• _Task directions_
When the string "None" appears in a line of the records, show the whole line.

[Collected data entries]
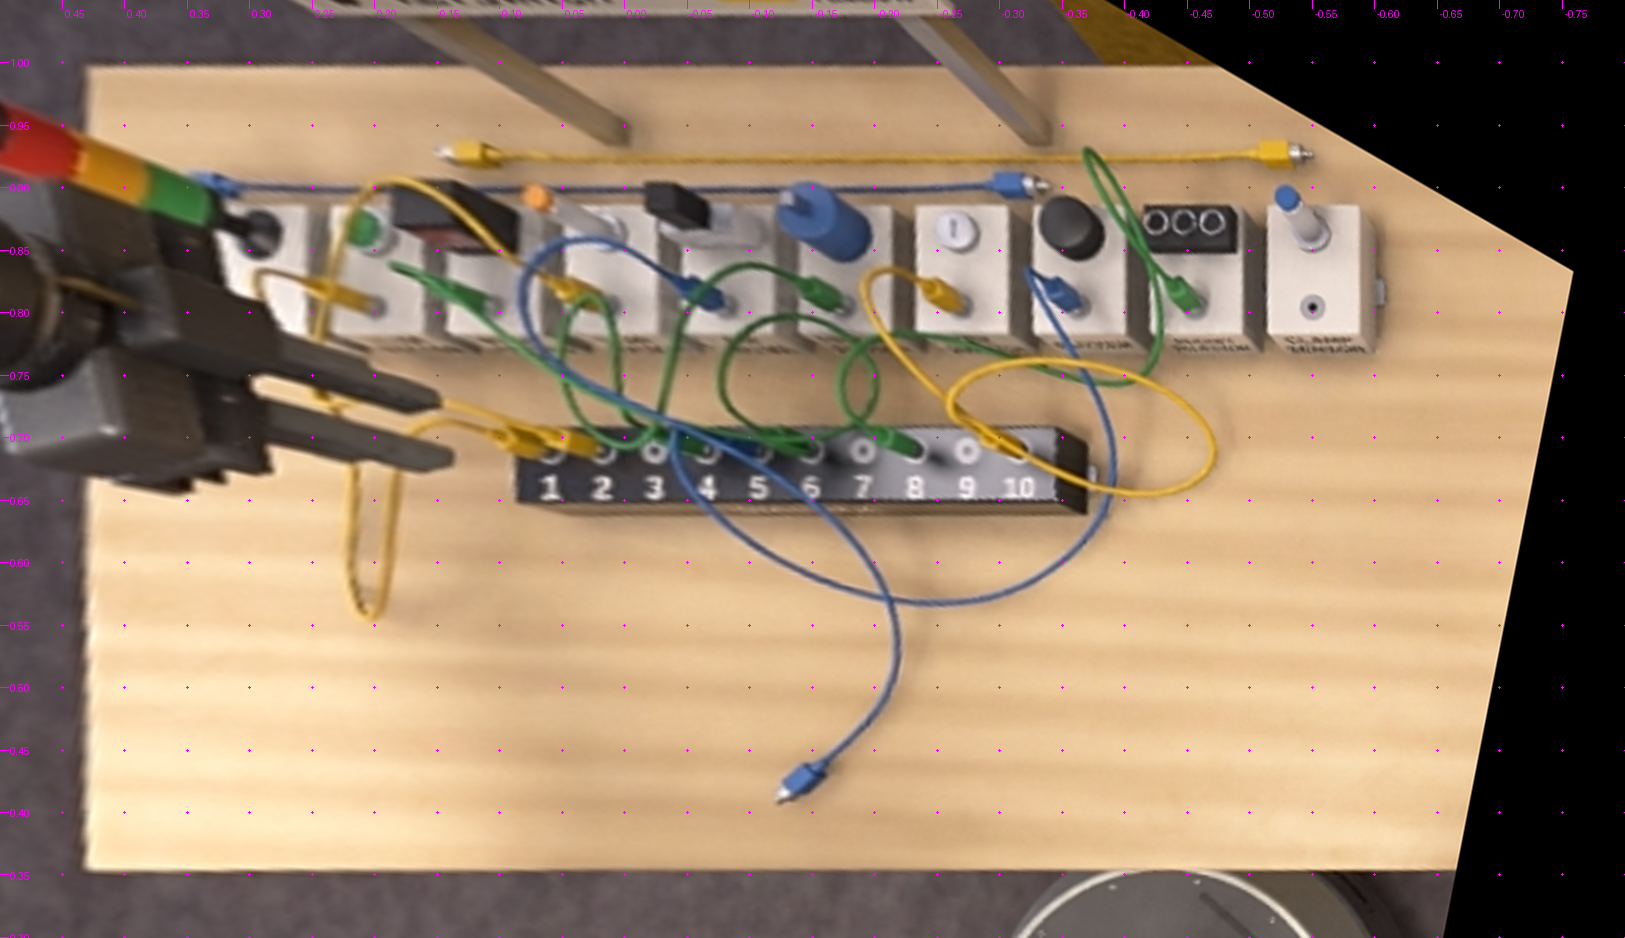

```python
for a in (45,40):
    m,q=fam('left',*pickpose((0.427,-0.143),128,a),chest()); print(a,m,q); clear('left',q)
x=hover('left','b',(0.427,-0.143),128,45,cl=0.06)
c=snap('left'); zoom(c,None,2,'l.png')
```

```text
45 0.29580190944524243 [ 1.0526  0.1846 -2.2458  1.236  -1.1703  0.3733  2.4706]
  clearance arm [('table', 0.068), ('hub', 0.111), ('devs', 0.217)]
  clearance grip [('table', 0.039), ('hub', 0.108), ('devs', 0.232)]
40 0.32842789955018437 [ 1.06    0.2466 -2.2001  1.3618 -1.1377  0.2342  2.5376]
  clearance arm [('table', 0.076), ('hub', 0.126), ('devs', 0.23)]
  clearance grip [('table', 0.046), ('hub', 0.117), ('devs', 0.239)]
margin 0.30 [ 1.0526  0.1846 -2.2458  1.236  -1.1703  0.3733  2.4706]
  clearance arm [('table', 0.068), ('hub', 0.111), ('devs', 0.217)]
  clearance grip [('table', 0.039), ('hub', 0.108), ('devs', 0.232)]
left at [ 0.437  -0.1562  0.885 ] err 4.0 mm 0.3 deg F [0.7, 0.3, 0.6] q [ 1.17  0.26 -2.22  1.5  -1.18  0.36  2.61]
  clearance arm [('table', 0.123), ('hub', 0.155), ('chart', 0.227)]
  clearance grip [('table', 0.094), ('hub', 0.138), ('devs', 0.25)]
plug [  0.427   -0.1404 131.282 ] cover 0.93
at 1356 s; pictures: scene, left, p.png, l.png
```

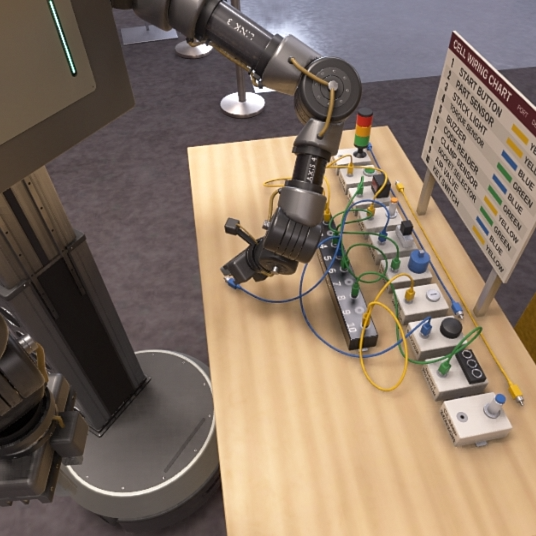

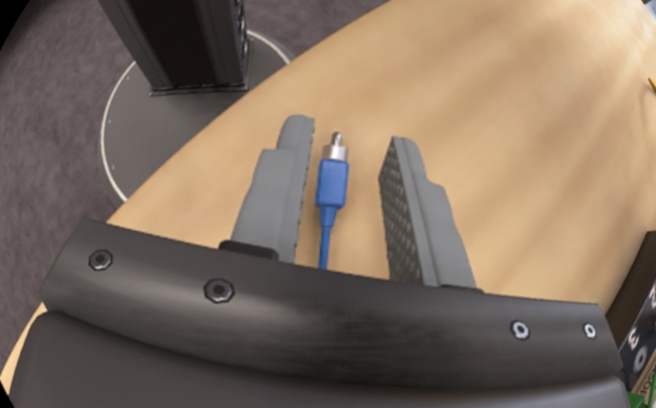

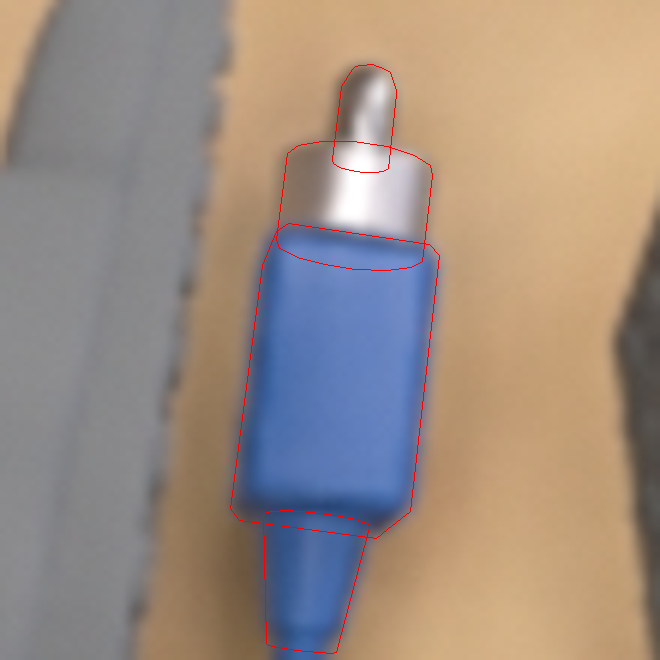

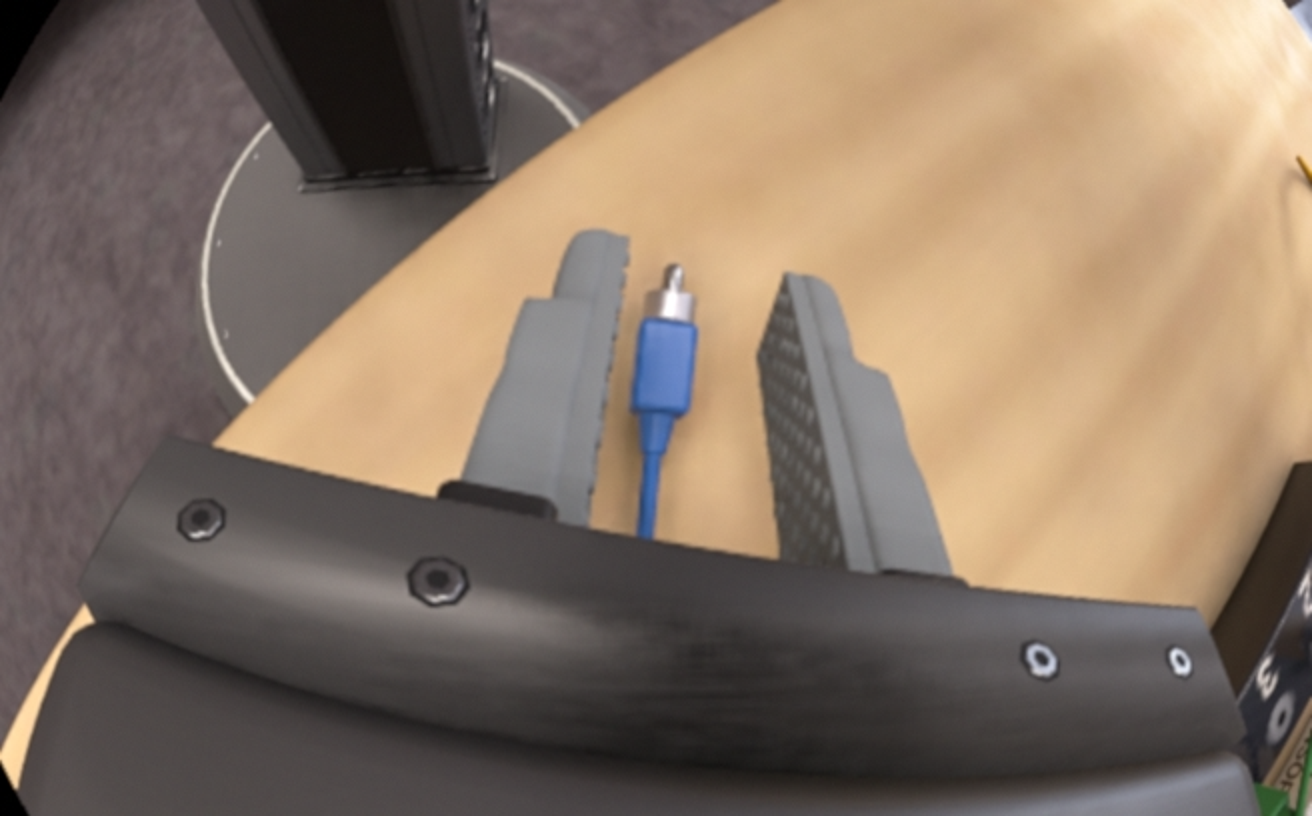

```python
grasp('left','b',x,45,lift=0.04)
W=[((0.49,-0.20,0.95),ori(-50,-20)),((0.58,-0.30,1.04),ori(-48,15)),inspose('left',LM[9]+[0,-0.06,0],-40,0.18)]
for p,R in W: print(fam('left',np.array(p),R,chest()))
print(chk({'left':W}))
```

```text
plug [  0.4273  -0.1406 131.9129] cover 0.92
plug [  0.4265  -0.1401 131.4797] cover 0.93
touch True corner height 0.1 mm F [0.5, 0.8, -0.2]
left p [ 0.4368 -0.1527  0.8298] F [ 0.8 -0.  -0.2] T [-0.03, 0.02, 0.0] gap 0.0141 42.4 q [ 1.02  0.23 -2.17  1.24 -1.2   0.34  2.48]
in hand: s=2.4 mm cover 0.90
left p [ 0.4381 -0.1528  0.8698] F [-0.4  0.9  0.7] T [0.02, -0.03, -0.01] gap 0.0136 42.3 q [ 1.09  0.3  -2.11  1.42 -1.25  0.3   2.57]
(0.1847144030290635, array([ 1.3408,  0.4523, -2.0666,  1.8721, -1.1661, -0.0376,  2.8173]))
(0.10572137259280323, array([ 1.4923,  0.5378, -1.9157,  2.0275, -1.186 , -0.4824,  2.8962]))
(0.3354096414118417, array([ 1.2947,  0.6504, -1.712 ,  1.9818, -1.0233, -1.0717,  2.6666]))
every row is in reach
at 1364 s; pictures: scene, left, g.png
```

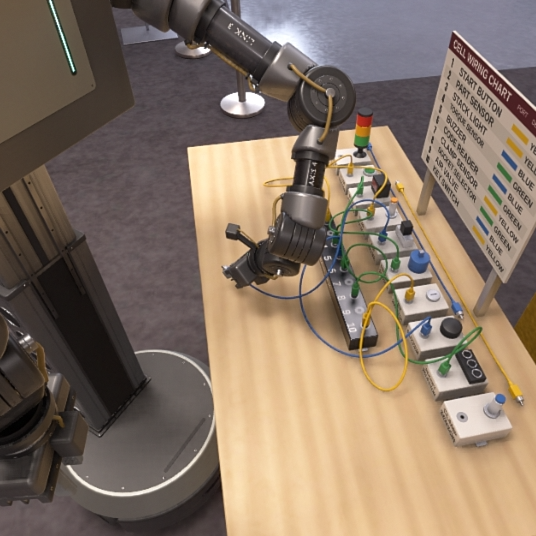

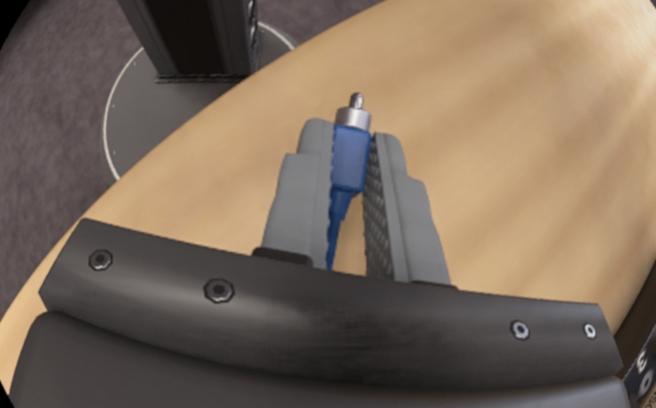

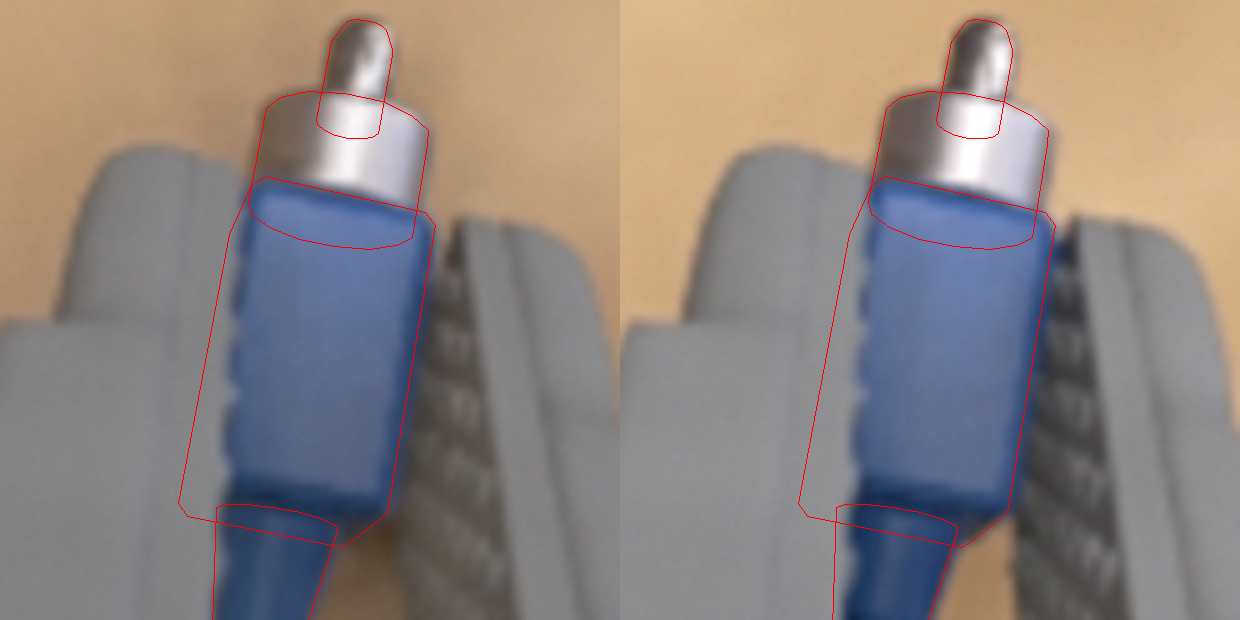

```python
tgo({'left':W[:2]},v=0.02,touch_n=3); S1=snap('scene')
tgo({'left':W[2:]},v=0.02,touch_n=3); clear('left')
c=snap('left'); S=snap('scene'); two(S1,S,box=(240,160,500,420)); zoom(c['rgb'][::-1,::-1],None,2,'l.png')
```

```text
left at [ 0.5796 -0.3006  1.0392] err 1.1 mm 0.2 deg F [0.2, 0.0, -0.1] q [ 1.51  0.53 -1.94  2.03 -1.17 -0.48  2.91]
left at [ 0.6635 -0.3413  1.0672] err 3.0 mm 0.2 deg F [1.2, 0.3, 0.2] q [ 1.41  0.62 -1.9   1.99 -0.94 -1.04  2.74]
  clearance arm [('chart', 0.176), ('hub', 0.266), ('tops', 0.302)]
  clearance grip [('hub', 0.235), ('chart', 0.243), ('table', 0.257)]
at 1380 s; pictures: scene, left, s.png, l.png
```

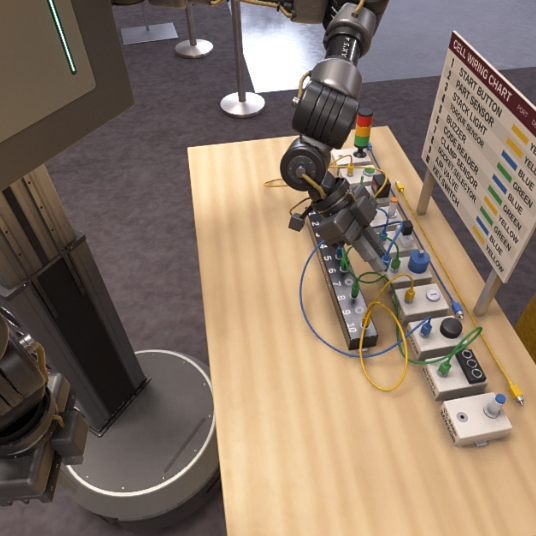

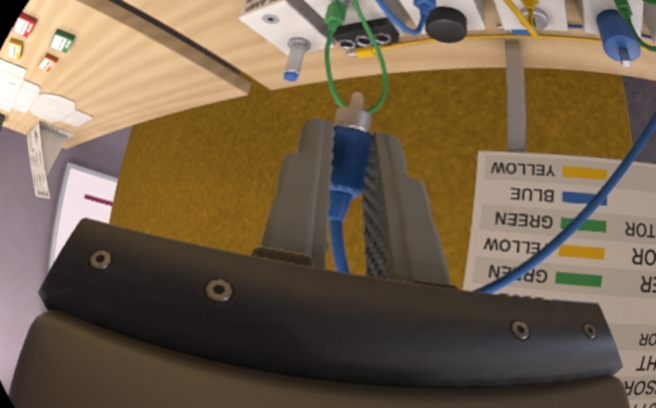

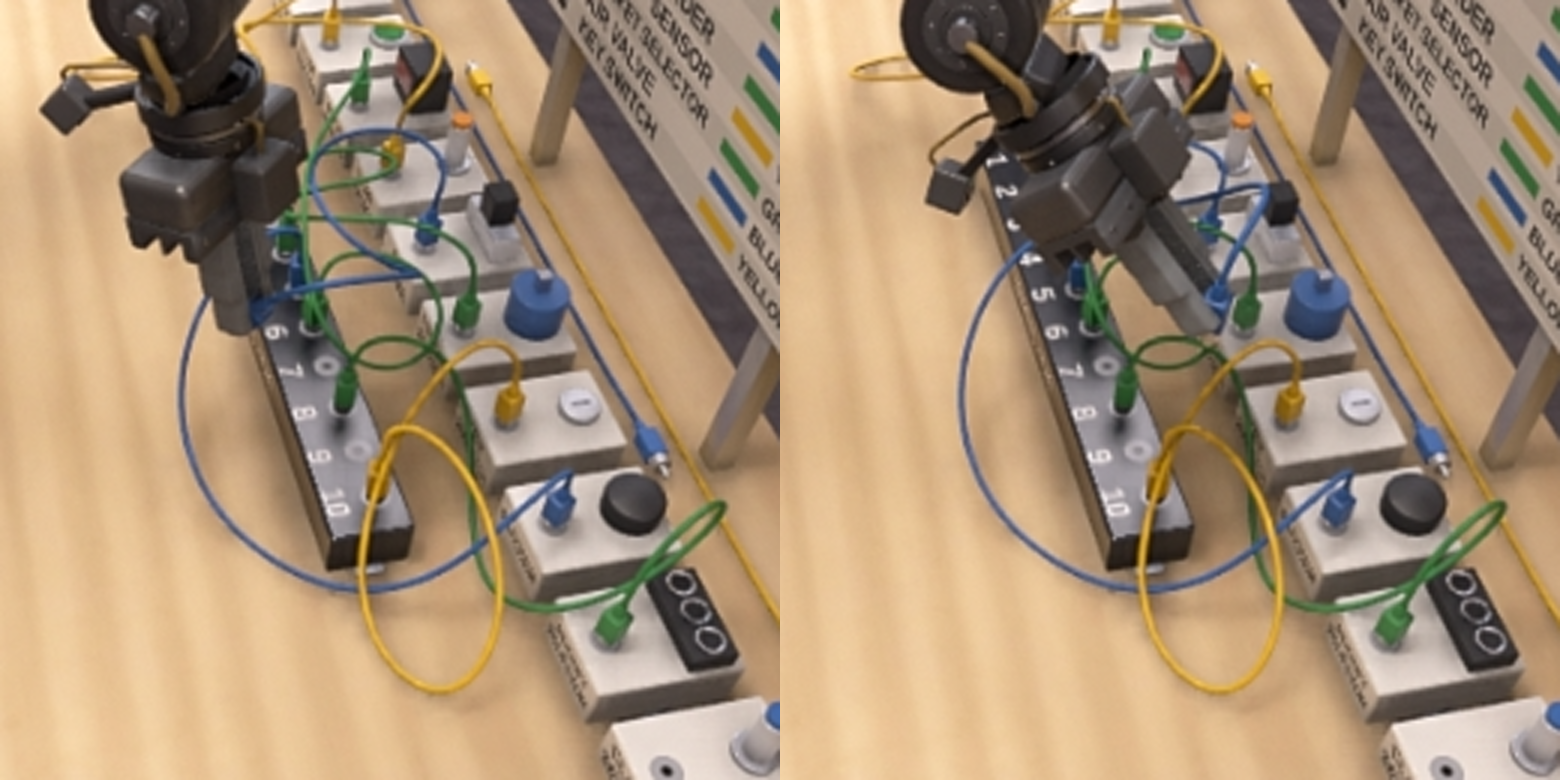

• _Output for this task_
c=snap('left'); zoom(c,None,2,'l.png')
c=snap('left'); S=snap('scene'); two(S1,S,box=(240,160,500,420)); zoom(c['rgb'][::-1,::-1],None,2,'l.png')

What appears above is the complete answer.